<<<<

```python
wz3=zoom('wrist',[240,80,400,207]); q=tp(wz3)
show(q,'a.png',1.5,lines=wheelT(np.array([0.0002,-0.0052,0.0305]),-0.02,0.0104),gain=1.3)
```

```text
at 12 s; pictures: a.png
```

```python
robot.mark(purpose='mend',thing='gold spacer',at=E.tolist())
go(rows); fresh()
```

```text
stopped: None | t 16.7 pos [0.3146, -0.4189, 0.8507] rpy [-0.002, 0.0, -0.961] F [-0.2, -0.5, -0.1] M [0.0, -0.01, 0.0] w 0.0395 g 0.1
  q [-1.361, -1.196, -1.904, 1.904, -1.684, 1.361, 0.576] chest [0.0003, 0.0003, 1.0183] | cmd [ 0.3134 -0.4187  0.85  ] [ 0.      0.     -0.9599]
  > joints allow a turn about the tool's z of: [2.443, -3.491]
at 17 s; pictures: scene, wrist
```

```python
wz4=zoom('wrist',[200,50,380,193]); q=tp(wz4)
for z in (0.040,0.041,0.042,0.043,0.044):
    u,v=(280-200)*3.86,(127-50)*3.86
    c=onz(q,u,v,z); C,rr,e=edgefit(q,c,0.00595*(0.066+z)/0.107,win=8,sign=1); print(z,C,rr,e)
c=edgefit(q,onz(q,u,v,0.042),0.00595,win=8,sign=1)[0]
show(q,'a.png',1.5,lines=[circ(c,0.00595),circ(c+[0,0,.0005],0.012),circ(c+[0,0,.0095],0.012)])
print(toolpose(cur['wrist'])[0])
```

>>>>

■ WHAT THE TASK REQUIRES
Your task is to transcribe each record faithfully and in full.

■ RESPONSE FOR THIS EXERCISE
```python
wz3=zoom('wrist',[240,80,400,207]); q=tp(wz3)
show(q,'a.png',1.5,lines=wheelT(np.array([0.0002,-0.0052,0.0305]),-0.02,0.0104),gain=1.3)
```

```text
at 12 s; pictures: a.png
```

```python
robot.mark(purpose='mend',thing='gold spacer',at=E.tolist())
go(rows); fresh()
```

```text
stopped: None | t 16.7 pos [0.3146, -0.4189, 0.8507] rpy [-0.002, 0.0, -0.961] F [-0.2, -0.5, -0.1] M [0.0, -0.01, 0.0] w 0.0395 g 0.1
  q [-1.361, -1.196, -1.904, 1.904, -1.684, 1.361, 0.576] chest [0.0003, 0.0003, 1.0183] | cmd [ 0.3134 -0.4187  0.85  ] [ 0.      0.     -0.9599]
  > joints allow a turn about the tool's z of: [2.443, -3.491]
at 17 s; pictures: scene, wrist
```

```python
wz4=zoom('wrist',[200,50,380,193]); q=tp(wz4)
for z in (0.040,0.041,0.042,0.043,0.044):
    u,v=(280-200)*3.86,(127-50)*3.86
    c=onz(q,u,v,z); C,rr,e=edgefit(q,c,0.00595*(0.066+z)/0.107,win=8,sign=1); print(z,C,rr,e)
c=edgefit(q,onz(q,u,v,0.042),0.00595,win=8,sign=1)[0]
show(q,'a.png',1.5,lines=[circ(c,0.00595),circ(c+[0,0,.0005],0.012),circ(c+[0,0,.0095],0.012)])
print(toolpose(cur['wrist'])[0])
```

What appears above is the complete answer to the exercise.